The Effects of Hydrogen Sulfide on Adipocyte Viability in Human Adipocyte and Adipocyte-Derived Mesenchymal Stem Cell Cultures Under Ischemic Conditions.

Abstract

This study evaluated the in vitro effects of hydrogen sulfide on adipocyte survival under ischemic conditions and explored possible mechanisms of its apoptotic process. The mesenchymal stem cell culture was prepared from a human subcutaneous adipose tissue sample. Adipose-derived mesenchymal stem cells were differentiated into the adipogenic direction, and a mature adipocyte culture was obtained.
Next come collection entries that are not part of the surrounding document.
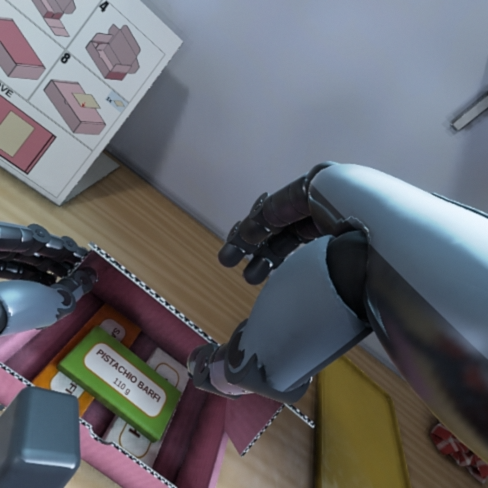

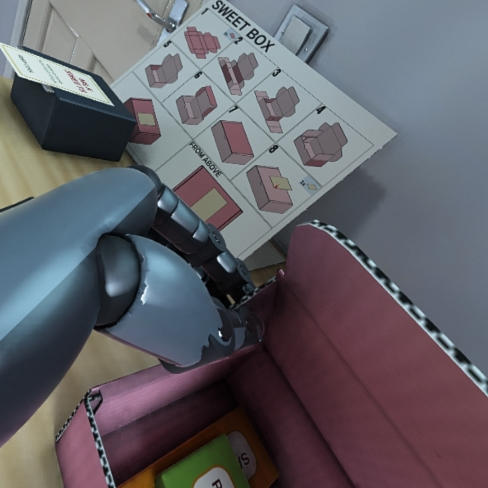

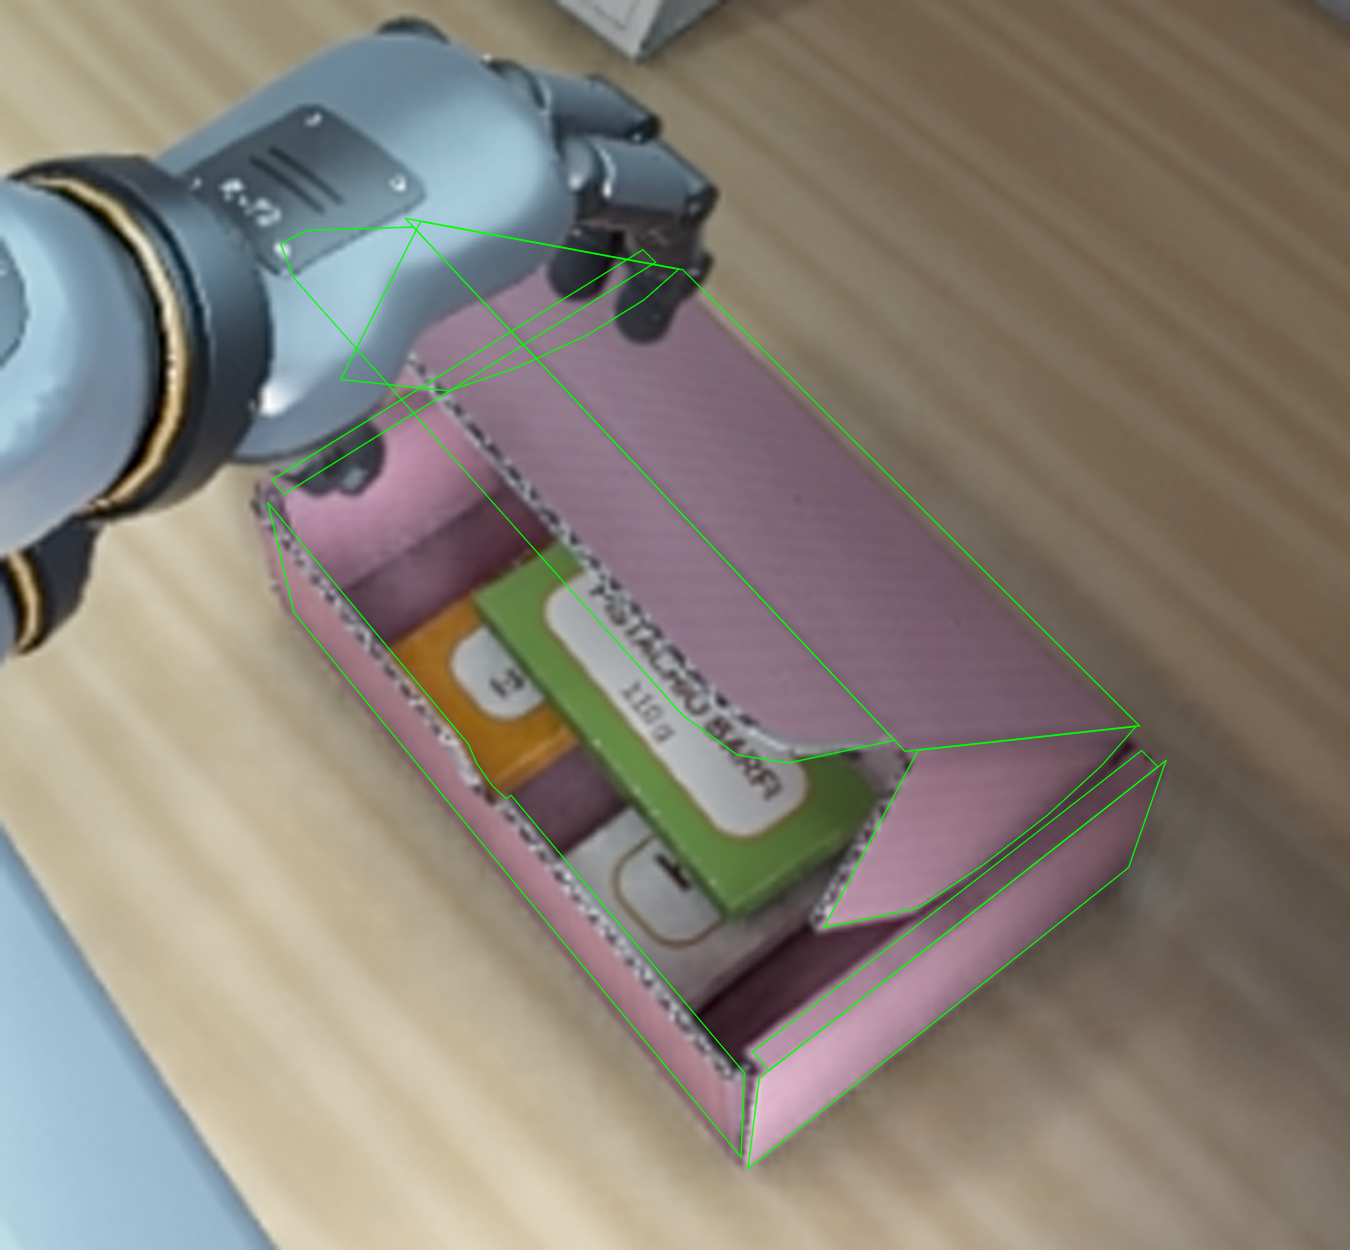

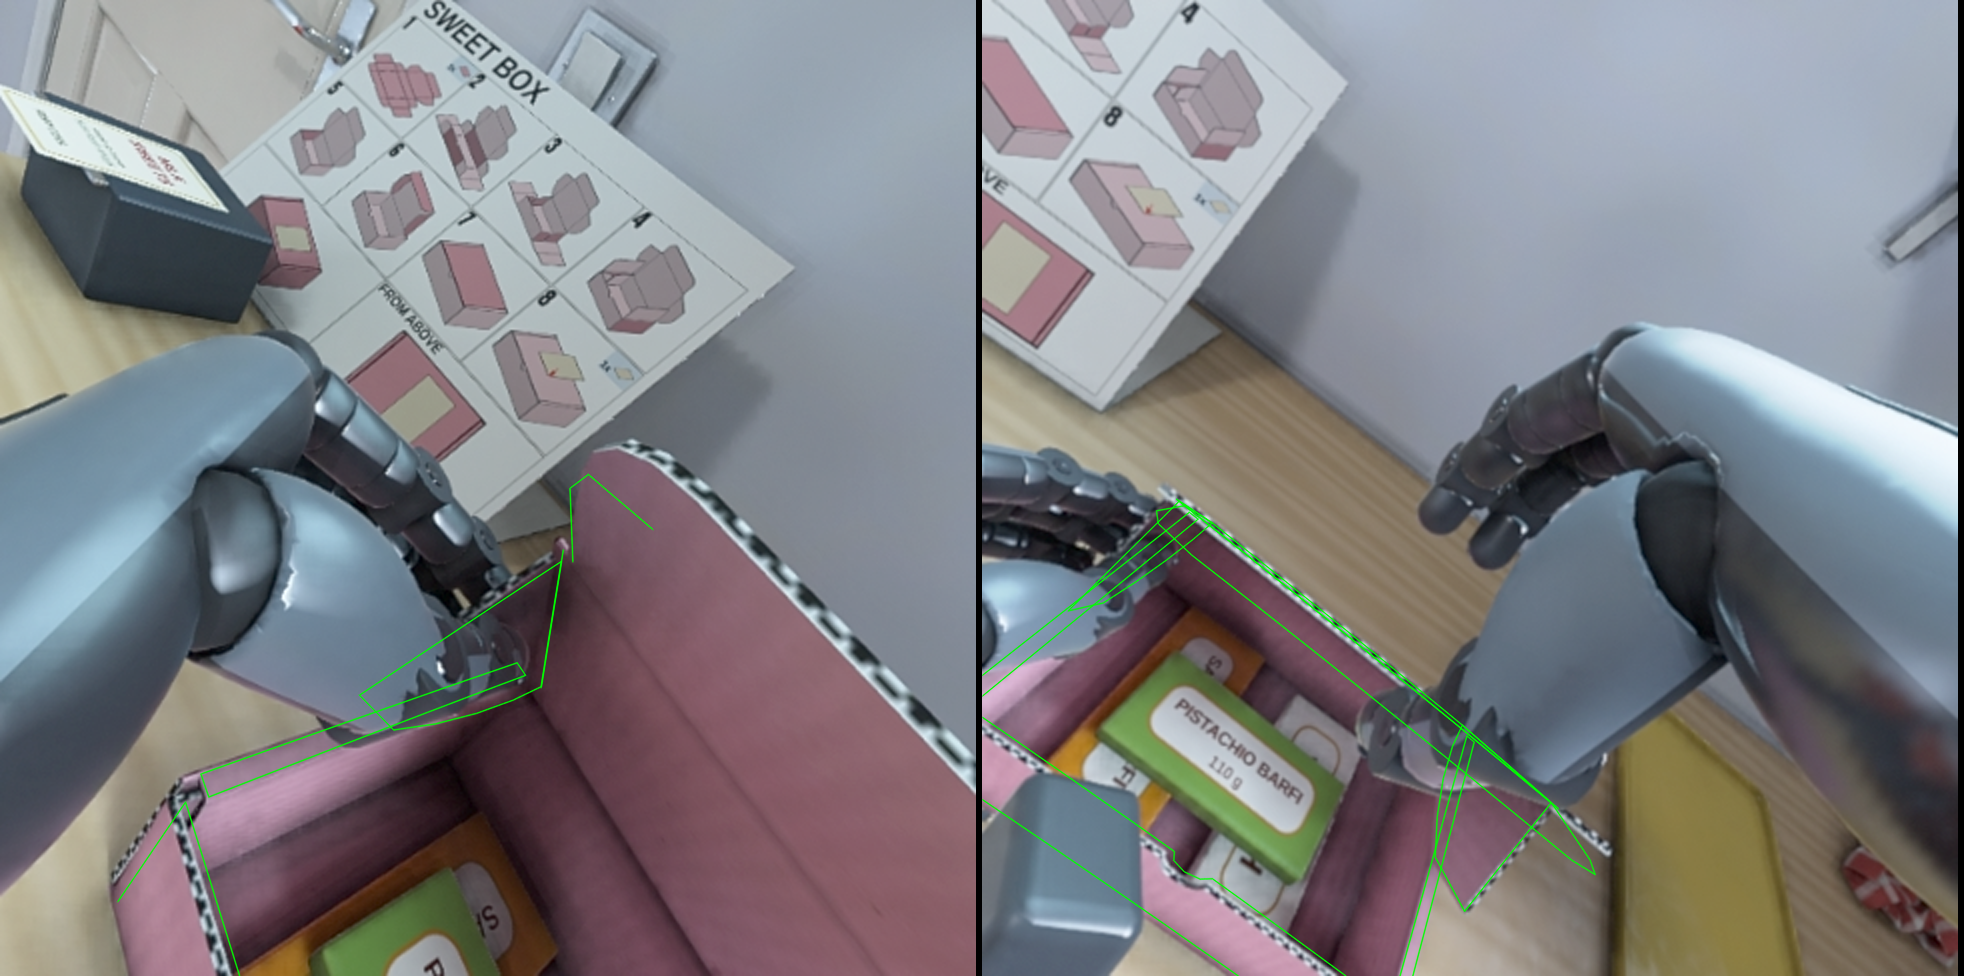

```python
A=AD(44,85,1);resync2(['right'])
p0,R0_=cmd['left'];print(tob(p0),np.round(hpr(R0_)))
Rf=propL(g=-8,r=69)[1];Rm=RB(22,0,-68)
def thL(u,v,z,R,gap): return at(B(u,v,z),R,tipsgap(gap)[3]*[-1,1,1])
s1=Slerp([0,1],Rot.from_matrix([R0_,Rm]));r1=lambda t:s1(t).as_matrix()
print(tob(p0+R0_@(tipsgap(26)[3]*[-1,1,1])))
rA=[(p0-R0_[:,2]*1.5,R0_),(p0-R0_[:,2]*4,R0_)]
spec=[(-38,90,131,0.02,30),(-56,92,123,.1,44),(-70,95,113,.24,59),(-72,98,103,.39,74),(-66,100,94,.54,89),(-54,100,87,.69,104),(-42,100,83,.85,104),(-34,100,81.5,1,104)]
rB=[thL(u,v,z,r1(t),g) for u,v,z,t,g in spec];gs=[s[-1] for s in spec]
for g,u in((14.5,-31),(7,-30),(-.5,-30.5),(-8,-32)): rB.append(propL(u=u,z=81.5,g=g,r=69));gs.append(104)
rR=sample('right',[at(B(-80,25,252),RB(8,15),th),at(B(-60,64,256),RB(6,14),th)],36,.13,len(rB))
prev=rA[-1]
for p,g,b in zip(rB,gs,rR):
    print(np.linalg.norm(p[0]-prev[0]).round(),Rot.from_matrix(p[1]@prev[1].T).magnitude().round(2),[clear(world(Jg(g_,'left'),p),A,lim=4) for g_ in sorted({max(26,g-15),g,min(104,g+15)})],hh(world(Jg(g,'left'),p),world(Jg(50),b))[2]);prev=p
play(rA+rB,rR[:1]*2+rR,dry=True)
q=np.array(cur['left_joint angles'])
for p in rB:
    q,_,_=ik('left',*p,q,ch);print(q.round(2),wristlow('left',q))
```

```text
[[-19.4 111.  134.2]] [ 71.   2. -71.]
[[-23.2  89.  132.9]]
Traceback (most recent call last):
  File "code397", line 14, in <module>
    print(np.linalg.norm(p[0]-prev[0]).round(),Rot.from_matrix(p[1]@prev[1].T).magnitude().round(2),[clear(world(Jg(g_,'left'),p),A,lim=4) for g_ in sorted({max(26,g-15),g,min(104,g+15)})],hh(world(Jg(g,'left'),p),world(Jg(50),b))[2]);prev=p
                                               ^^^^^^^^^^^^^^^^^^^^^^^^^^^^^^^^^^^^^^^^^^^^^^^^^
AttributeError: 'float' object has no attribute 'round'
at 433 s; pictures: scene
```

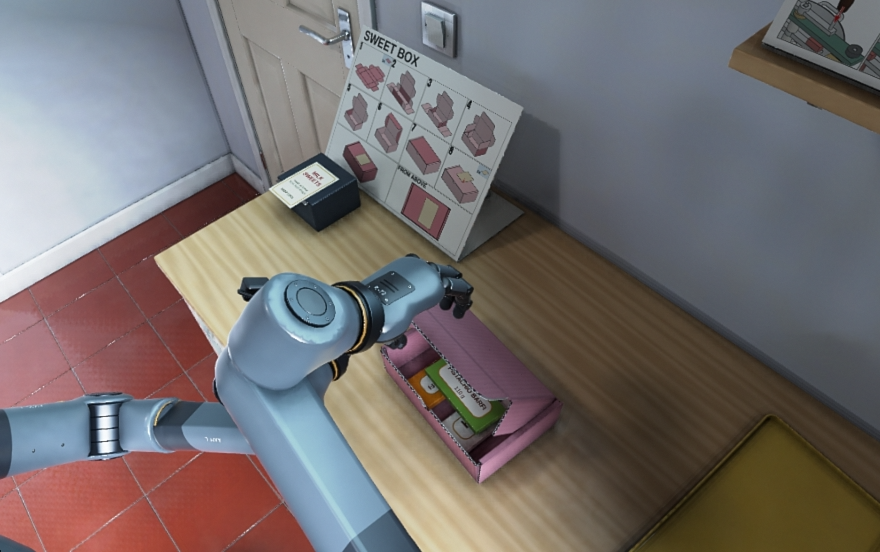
The adipose-derived mesenchymal stem cell and mature adipocyte cultures were both divided into 6 groups. Sodium hydrogen sulfide was used as a hydrogen sulfide donor. After treating the groups with sodium hydrogen sulfide (0, 0.1, 1, 10, 100, and 1000 μM), the cell cultures were incubated in 1% oxygen at 37°C for 24 hours. After the ischemia period, the cell culture groups were evaluated with the 3-(4,5-dimethylthiazol-2-yl)-2,5-diphenyltetrazolium bromide test for the proliferation/cytotoxicity rates, flow cytometry for apoptosis and necrosis rates, and reverse transcriptase polymerase chain reaction for apoptotic (Bax, Caspase-3) and antiapoptotic (Bcl-2) gene expression levels. Statistically significant increases in proliferation rates were found in mesenchymal stem cell groups treated with low dose (0, 1, and 1 μM) sodium hydrogen sulfide (P<0.05). For each dose, a statistically significant decrease was found in late apoptosis levels on the mature adipocyte cultures (P<0.05). In both cell culture groups, Bcl-2 gene expression was increased and Caspase-3 gene expression was decreased. Under ischemic conditions, hydrogen sulfide has a protective effect on mesenchymal stem cells and mature adipocytes, and this effect is mediated by the elevation of antiapoptotic gene expression.